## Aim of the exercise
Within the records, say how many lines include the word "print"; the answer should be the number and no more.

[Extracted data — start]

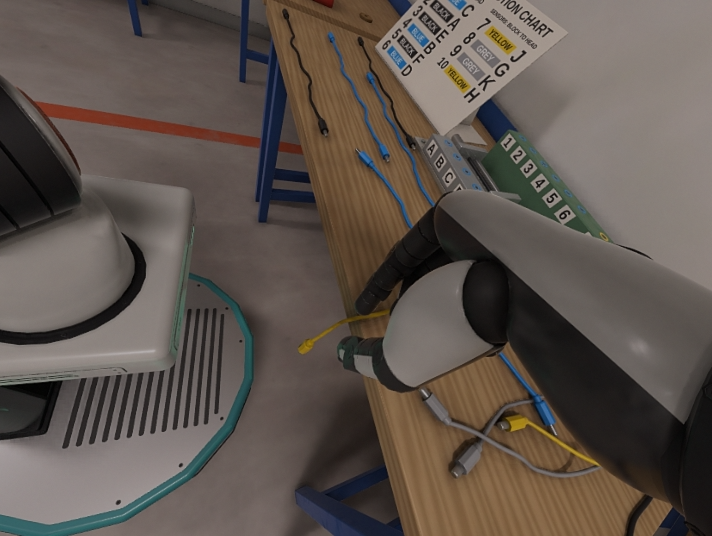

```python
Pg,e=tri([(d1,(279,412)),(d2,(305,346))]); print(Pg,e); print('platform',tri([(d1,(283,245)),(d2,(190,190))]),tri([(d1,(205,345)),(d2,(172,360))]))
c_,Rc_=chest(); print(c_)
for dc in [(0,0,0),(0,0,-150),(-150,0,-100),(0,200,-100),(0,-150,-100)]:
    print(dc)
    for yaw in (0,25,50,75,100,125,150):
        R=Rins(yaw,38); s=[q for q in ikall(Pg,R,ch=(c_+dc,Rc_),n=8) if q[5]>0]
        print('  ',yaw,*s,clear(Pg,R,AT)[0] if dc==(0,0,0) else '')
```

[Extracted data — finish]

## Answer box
4